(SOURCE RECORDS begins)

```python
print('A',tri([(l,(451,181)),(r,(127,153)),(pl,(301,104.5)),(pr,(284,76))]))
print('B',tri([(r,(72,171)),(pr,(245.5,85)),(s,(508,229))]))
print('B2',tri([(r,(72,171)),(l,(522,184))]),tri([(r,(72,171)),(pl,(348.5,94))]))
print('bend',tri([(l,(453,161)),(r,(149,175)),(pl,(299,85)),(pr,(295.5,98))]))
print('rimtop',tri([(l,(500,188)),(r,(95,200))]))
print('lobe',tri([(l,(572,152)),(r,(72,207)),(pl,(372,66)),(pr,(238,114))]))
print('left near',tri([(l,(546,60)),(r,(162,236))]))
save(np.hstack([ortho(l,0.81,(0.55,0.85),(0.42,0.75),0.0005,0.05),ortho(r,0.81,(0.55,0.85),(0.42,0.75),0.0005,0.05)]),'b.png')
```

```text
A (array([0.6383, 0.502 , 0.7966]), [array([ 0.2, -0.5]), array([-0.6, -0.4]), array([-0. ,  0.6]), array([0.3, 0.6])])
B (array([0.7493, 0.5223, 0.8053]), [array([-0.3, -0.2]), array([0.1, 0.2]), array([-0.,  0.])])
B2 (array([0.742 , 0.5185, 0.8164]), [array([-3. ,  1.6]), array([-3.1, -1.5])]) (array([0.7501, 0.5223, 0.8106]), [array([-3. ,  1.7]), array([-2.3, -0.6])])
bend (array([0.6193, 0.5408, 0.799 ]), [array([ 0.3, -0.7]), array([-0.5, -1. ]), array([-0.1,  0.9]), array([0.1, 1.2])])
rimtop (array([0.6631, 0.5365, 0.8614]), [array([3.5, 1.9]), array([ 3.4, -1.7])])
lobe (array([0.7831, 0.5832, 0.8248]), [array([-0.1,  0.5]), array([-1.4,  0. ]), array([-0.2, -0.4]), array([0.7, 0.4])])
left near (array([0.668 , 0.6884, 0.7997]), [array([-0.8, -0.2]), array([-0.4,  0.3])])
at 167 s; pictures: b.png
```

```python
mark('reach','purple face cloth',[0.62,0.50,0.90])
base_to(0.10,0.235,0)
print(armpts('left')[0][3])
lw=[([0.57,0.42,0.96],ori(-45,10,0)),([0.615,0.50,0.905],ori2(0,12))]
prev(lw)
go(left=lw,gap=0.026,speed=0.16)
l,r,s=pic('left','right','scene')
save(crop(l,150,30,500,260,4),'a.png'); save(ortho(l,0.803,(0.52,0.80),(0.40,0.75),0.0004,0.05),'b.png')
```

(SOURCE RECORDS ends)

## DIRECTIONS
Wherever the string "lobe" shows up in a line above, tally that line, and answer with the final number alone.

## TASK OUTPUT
2